The insertion of IPW occurred only in the inner layer of the panel, and the surface layers remained with 100% of wood particles from Eucalyptus sp.

Table 1. Different compositions tested in the inner layer of the material composite evaluated Test conditions Wood particles (%) IPW (%) 1 100 0 2 96 4 3 92 8 4 88 12

The adhesive used to prepare the panels was the urea-formaldehyde resin, with other chemicals such as wax emulsion, water and catalyst (ammonium sulfate). The solids content of urea-formaldehyde resin was 66%, wax 60% and catalyst 53%.

The IPW were collected directly from the waste containers of a producer of the MDP in Brazil, who donated these residues for the conclusion of the present study. The residues were then mixed with the wood particles of inner layer.

The IPW after being collected, they were processed into smaller particles and classified as shown in Fig. 1. According to the figure, step 1 shows a waste container with IPW; in step 2 the IPW collected is prepared using manual scissors to reduce their dimensions for next processing in a domestic blender in step 3. The IPW processed in small particles from step 3 are shown in step 4. And the step 5 shows the result of the IPW classified using sieves of 6.53 mm/mm of particle size.

Then, were made the wood panels mixing the IPW particles in the inner layer of the MDP, considering the 4 conditions specified in Table 1. Following, Fig. 2 shows a mattress with the wooden chips and the IPW particles in the inner layer of the MDP, before the hot pressing process. Step 1 in Fig. 2 shows a overall view of the mattress before the hot pressing process, and step 2 details the three layers of the MDP, where the IPW particles are located just in the inner layer as recommended in this study.

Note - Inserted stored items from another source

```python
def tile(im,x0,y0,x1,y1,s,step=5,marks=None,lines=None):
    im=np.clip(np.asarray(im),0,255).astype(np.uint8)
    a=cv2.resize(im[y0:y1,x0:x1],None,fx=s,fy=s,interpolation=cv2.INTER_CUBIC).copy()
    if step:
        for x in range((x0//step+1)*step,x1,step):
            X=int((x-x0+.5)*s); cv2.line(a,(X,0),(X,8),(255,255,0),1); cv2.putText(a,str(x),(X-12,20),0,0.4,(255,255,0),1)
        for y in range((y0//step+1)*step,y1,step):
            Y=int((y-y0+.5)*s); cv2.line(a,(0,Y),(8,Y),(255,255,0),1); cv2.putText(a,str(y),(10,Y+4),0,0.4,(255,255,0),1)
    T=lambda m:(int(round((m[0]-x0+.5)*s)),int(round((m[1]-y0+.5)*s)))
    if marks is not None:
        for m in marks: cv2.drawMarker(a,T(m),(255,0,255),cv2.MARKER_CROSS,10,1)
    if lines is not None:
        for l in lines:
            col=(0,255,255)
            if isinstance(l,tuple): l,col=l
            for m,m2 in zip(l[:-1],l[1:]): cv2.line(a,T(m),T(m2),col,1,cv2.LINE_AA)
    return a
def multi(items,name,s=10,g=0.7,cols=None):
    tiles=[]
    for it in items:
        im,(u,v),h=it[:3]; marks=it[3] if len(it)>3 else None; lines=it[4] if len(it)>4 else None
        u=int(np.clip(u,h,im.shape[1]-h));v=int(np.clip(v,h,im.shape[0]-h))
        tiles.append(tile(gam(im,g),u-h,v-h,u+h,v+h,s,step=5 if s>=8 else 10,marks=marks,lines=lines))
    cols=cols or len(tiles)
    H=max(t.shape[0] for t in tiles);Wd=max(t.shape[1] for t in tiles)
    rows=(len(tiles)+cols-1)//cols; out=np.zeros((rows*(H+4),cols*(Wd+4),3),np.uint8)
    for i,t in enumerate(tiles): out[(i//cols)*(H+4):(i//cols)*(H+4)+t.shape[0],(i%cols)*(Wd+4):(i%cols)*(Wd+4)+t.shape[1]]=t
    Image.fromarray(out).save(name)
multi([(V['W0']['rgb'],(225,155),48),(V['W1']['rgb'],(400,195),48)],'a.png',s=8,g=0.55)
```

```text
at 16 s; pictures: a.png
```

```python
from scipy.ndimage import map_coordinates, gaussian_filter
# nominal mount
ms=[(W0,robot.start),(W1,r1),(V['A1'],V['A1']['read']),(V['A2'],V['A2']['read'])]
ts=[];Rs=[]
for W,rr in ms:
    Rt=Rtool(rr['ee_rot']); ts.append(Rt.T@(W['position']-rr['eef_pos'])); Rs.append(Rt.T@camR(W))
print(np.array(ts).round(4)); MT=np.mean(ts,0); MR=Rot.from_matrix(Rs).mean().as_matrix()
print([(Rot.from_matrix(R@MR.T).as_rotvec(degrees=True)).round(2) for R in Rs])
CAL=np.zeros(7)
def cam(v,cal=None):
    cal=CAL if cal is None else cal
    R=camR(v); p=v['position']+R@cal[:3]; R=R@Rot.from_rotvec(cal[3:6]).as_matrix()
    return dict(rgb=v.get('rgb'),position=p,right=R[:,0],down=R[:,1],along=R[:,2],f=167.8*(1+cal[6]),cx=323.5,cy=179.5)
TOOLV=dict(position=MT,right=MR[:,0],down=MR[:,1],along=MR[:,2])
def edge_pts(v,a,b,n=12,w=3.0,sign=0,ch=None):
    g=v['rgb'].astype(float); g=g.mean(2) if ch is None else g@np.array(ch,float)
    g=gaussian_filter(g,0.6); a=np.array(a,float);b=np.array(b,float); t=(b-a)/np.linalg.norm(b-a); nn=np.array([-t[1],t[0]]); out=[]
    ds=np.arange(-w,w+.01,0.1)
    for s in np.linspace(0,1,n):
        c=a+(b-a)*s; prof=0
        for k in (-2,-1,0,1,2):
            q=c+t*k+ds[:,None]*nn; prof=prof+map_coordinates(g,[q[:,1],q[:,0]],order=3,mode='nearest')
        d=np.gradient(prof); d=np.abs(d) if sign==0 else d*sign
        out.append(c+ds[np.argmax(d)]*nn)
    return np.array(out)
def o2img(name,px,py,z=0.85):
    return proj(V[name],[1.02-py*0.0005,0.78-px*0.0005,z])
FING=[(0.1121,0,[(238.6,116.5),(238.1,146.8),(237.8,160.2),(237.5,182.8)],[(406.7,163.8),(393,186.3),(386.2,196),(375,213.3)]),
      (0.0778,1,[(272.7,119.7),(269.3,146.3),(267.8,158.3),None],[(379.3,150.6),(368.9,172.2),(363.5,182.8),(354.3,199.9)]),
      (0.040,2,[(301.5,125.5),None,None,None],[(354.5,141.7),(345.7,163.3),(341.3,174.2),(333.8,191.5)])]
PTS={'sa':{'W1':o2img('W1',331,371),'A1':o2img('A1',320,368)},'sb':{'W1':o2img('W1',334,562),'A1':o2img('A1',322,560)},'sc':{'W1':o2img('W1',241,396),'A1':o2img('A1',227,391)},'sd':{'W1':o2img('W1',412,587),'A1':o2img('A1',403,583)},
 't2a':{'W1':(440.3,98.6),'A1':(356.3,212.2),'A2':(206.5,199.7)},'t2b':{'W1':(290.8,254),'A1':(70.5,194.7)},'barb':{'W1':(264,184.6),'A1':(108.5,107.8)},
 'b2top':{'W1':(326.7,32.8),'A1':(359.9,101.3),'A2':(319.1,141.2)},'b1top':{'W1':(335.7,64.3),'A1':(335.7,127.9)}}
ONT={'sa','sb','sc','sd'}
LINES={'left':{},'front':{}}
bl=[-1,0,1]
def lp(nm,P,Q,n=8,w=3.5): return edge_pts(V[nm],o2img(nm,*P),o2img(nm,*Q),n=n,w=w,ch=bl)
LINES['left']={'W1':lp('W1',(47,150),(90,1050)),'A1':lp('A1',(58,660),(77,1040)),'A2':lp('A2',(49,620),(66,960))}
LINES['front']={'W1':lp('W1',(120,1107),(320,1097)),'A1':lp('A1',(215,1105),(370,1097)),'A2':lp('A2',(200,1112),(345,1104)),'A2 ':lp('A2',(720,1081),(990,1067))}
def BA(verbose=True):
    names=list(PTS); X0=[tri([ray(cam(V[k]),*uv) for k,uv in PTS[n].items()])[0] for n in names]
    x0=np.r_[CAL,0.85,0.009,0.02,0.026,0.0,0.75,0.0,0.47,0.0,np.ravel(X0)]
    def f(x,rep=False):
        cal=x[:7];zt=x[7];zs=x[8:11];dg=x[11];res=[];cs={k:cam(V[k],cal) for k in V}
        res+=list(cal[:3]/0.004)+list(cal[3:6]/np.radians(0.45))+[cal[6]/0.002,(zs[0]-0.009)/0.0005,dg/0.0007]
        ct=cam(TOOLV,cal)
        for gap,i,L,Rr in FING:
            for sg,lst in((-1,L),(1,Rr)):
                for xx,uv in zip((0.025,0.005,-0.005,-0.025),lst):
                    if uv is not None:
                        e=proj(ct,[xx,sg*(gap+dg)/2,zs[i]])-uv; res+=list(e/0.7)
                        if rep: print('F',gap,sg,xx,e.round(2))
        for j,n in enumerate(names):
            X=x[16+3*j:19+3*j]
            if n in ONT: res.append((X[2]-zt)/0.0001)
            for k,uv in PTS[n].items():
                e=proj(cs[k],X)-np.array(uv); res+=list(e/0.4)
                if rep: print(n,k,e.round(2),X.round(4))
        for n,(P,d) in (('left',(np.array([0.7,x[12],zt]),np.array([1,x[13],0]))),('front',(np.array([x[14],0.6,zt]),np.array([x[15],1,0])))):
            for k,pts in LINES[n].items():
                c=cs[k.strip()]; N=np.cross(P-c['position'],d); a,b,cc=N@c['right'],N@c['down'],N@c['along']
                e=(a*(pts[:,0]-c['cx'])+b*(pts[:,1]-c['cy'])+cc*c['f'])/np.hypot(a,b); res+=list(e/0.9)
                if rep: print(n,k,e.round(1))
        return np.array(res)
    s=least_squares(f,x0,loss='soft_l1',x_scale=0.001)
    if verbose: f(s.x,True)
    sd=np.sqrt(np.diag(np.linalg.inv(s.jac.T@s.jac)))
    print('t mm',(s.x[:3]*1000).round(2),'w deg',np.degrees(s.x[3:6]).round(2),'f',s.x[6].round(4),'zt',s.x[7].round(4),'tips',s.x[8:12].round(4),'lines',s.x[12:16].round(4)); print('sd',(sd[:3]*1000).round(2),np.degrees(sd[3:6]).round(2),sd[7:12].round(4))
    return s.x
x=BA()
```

Later, the panels were cut in order to obtain the samples for the physical tests of water absorption (in 2 hours), thickness swelling (in 2 hours) and density determination; and also for the mechanical tests of perpendicular tensile (internal adhesion) and static bending. All the tests cited were conducted base on the standard NBR14810:3[17] and the results were compared to the requirements of NBR14810:2[18].

The experimental results were statistically evaluated across an analysis of variance using Tukey method with 95% confidence level, by the Minitab r16 software.

Figure 2. Mattress and details of its three layers

3. Results and Discussions

Tables 2 to 6 summarize the main results of the physical and mechanical properties determined for the samples analyzed. Based on the symbols adopted, “X” is the average result, “s” is the standard deviation, “n” means the number of samples and “CV” is the variation coefficient (%). All results also were statistically analyzed, and different letters with the "X" results, determine average results statistically different at the 95% level of probability.

Table 2. Average density results (kg/m³) Test conditions 1 (0%) 2 (4%) 3 (8%) 4 (12%) X 609.00 a 603.20 a 602.00 a 600.00 a s 15.70 19.60 16.60 14.80 n 10 10 10 10 CV 2.58 3.25 2.76 2.47

Table 3. Average water absorption results (%) Test conditions 1 (0%) 2 (4%) 3 (8%) 4 (12%) X 30.00 a 30.88 a 33.55 b 35.44 c s 3.7 3.80 5.20 4.20 n 4 4 4 4 CV 12.33 12.34 15.52 11.86

Table 4. Average thickness swelling results (%) Test conditions 1 (0%) 2 (4%) 3 (8%) 4 (12%) X 11.7 a 11.02 a 11.20 a 12.80 b s 0.50 1.00 0.70 0.8 n 4 4 4 4 CV 4.27 13.33 6.25 6.25

Table 5. Average perpendicular tensile results (MPa) Test conditions 1 (0%) 2 (4%) 3 (8%) 4 (12%) X 0.52 a 0.55 ab 0.53 ab 0.50 b s 0.050 0.045 0.044 0.060 n 6 6 6 6 CV 9.61 8.18 8.30 12.00

Table 6. Average static bending results (MPa) Test conditions 1 (0%) 2 (4%) 3 (8%) 4 (12%) X 16.20 a 16.20 a 16.12 ab 15.93 b s 1.67 2.63 1.49 2.14 n 3 3 3 3 CV 10.31 16.23 9.24 13.43

The most part of results were in line with the NBR14810:2[18]. However, some exceptions were found. Following, the main points are highlighted.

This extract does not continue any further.